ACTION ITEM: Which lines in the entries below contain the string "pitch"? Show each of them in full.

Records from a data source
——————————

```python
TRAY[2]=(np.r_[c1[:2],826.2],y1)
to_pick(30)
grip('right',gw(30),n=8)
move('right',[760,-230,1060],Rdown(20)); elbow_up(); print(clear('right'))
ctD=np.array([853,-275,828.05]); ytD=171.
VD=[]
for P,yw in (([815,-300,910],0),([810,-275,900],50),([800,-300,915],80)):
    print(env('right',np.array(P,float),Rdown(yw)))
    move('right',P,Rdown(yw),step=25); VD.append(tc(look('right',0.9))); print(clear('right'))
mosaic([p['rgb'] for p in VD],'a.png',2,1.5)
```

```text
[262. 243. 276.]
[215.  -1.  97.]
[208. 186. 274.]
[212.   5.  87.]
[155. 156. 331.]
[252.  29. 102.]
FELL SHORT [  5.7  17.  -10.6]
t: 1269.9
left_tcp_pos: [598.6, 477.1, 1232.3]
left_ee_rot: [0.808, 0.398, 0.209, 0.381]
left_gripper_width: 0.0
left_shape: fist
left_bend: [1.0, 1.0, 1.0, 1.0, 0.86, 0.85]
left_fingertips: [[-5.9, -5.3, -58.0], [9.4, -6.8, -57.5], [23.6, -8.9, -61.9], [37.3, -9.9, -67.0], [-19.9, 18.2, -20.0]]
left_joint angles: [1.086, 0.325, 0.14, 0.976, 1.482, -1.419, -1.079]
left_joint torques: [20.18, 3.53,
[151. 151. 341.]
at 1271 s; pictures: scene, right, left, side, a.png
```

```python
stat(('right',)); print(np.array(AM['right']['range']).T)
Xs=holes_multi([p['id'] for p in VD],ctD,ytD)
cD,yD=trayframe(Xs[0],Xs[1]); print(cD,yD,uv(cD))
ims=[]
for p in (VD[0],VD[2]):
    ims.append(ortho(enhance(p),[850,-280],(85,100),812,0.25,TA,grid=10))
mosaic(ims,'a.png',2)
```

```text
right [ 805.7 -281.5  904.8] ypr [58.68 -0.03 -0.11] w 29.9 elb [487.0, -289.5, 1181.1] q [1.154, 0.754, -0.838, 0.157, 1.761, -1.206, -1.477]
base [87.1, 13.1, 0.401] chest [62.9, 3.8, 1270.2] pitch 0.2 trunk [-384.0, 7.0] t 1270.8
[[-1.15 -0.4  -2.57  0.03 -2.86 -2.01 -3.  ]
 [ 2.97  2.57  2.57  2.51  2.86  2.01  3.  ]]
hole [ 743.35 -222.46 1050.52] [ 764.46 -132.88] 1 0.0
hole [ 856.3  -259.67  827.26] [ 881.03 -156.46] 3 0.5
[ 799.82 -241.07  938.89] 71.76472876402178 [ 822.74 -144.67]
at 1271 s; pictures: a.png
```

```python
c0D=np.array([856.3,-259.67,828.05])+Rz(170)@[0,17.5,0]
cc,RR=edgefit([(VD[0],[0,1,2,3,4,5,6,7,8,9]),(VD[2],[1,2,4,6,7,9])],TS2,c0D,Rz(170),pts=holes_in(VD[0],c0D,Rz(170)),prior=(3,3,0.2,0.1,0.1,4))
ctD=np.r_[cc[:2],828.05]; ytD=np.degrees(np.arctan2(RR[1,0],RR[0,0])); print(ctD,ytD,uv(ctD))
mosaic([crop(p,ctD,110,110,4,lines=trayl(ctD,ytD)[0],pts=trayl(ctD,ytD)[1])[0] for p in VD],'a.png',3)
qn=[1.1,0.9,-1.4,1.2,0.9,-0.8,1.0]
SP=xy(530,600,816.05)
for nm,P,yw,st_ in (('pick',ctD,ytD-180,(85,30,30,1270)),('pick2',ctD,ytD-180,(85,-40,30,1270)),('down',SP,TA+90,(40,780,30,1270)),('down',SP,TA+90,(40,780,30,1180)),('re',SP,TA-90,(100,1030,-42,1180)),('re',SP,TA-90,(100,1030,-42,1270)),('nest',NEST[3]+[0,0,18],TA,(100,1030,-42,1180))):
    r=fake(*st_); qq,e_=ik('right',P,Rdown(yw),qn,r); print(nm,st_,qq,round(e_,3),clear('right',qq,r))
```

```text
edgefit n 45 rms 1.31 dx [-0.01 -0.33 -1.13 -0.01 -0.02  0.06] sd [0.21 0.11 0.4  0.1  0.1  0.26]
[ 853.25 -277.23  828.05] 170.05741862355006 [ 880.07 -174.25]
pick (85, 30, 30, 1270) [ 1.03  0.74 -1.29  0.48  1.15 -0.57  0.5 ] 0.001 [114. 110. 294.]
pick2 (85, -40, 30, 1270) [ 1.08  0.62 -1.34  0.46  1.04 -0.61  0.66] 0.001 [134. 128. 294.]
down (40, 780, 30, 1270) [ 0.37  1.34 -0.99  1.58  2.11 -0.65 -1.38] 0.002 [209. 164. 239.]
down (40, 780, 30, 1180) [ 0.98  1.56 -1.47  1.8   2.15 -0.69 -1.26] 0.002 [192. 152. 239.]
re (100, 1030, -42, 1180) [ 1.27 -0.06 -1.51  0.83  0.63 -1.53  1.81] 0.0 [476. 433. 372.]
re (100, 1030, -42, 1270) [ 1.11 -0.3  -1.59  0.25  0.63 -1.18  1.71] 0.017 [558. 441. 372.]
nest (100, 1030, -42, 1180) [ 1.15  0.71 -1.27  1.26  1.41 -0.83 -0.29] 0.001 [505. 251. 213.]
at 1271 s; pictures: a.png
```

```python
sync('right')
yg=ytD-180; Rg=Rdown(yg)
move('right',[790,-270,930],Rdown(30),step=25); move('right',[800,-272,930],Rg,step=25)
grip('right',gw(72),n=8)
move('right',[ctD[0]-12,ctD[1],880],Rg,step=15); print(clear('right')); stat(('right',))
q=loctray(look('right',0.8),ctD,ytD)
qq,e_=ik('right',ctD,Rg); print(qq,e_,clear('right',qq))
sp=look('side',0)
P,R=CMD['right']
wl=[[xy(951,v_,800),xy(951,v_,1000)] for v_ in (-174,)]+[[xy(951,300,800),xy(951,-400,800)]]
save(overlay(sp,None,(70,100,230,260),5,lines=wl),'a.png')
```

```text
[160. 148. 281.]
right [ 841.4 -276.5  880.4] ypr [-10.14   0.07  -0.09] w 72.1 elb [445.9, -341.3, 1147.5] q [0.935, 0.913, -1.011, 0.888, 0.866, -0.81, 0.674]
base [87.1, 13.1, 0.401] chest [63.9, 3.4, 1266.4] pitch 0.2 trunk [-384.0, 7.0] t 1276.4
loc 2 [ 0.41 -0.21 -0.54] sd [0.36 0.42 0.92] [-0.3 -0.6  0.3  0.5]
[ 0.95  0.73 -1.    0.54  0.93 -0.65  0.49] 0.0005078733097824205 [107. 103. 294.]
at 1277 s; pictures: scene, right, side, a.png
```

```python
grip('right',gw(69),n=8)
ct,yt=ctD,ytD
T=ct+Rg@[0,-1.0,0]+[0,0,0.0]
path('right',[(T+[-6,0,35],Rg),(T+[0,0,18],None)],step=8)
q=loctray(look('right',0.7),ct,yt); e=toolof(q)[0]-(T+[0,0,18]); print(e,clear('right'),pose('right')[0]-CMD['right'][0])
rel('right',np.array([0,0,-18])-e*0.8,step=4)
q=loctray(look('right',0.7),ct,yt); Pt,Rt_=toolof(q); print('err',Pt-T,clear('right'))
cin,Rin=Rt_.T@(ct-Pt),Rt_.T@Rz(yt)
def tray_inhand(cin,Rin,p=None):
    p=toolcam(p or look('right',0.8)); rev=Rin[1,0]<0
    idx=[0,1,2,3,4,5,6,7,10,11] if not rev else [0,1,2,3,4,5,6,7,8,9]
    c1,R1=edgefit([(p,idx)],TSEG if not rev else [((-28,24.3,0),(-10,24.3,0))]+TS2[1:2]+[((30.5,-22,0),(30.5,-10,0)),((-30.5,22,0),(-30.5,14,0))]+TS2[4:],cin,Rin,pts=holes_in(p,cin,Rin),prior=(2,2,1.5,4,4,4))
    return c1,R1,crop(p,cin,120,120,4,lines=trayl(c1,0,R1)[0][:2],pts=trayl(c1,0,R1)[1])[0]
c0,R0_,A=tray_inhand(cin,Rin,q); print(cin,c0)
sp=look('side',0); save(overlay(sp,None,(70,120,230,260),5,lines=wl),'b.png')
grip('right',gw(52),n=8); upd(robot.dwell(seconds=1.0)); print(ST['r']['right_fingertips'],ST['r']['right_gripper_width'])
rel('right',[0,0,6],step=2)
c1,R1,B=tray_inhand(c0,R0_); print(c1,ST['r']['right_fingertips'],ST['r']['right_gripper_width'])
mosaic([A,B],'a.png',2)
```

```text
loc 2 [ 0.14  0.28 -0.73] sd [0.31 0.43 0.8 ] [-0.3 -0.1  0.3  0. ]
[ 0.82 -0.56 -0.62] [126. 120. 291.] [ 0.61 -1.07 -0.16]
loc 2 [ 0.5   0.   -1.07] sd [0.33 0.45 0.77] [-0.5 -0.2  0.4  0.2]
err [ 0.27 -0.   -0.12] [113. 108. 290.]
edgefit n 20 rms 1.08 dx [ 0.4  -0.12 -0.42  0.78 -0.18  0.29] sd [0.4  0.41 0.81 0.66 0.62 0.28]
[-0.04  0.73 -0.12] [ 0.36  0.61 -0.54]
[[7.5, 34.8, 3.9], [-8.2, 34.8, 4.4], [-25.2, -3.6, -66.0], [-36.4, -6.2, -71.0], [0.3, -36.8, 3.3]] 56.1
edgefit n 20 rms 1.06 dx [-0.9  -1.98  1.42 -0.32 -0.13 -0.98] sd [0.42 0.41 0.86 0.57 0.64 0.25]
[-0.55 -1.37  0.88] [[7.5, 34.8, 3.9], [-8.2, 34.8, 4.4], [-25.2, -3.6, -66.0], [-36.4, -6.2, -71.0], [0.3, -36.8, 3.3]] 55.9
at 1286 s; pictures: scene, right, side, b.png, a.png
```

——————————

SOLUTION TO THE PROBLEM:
base [87.1, 13.1, 0.401] chest [62.9, 3.8, 1270.2] pitch 0.2 trunk [-384.0, 7.0] t 1270.8
base [87.1, 13.1, 0.401] chest [63.9, 3.4, 1266.4] pitch 0.2 trunk [-384.0, 7.0] t 1276.4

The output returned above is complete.